Con le statistiche sul COVID-19 che impazzano in giro mi è venuta voglia di recuperare un vecchio articolo che non ho mai finito di scrivere e che raccoglieva tutti quei modi che vengono utilizzati, spesso intenzionalmente, per dare informazioni sbagliate tramite le rappresentazioni grafiche (diagrammi, torte, barre e così via).

Articoli di giornale, siti web, meme e discussioni sui social fanno infatti spesso largo uso di rappresentazioni grafiche, e quindi un minimo di alfabetizzazione in materia (all’incrocio fra statistica e storytelling) è utile per non commettere errori in buona fede o, viceversa, per non farsi infinocchiare.
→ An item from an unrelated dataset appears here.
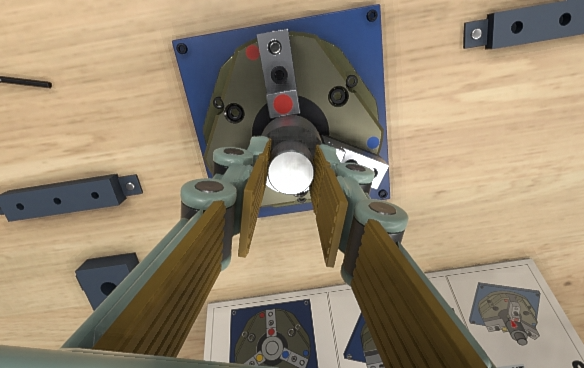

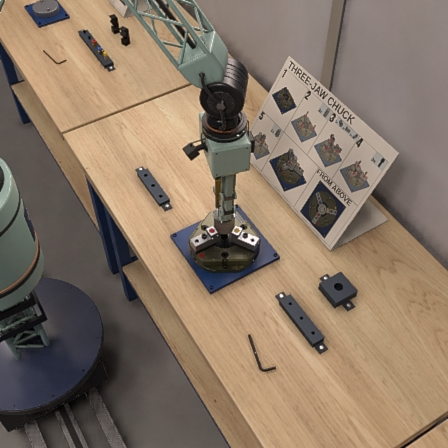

Facciamo un esempio visto oggi e che riguarda appunto l’attualità dell’epidemia da COVID-19. Se io guardo questo grafico trovato su Twitter (di Nino Cartabellotta)

ottengo l’informazione che i contagi stanno crescendo in maniera esponenziale (in realtà, ho scoperto oggi, le epidemia successivamente seguono l’andamento di una curva logistica, cioè a forma di S, e più avanti vengono descritte da modelli molto più raffinati, ma la cosa in questa fase non è importante perché le differenze sono minime).

L’informazione immediata è quindi che la situazione è preoccupante, anzi molto preoccupante. Se invece esamino quest’altro grafico (da un tweet di Riccardo Puglisi), che descrive le percentuali di incremento da un giorno all’altro

ottengo l’informazione molto più rassicurante che l’incremento percentuale dei contagi (contrapposto ovviamente al numero assoluto di casi totali) è tendenzialmente in calo.

Chi ha ragione? Eh, boh. Intanto bisogna capire quale è più adatta a dire cosa: vogliamo sapere quando il numero dei contagiati potrebbe arrivare a saturare la quantità di risorse disponibili del sistema sanitario? Probabilmente il primo grafico è più adatto. Vogliamo dire che l’epidemia probabilmente si potrebbe esaurire da sola, o che le misure di contenimento stanno funzionando? L’incremento percentuale potrebbe dare un riscontro migliore.

Solo che…

Solo che entrambi soffrono del fatto che sono basati su serie di dati relative a intervalli temporali bassissimi, di pochissimi giorni. Come tali soffrono parecchio di casi eccezionali, ma non allo stesso modo; nel grafico di Puglisi l’impennata del 27 dipende dal fatto che il giorno prima la Lombardia non aveva comunicato i casi e poi ha comunicato quelli relativi a due giorni assieme: se fosse accaduto diversamente quel grafico, probabilmente, non suggerirebbe l’andamento decrescente del fenomeno come sembra fare. Infatti lo stesso Puglisi ha presentato un altro grafico coi dati di altri giorni successivi, dove le cose hanno un aspetto del tutto diverso:

e si racconta una storia molto meno rassicurante, con un incremento che, giorno più giirno meno, sta tendenzialmente attorno al 40%, che non è per niente poco.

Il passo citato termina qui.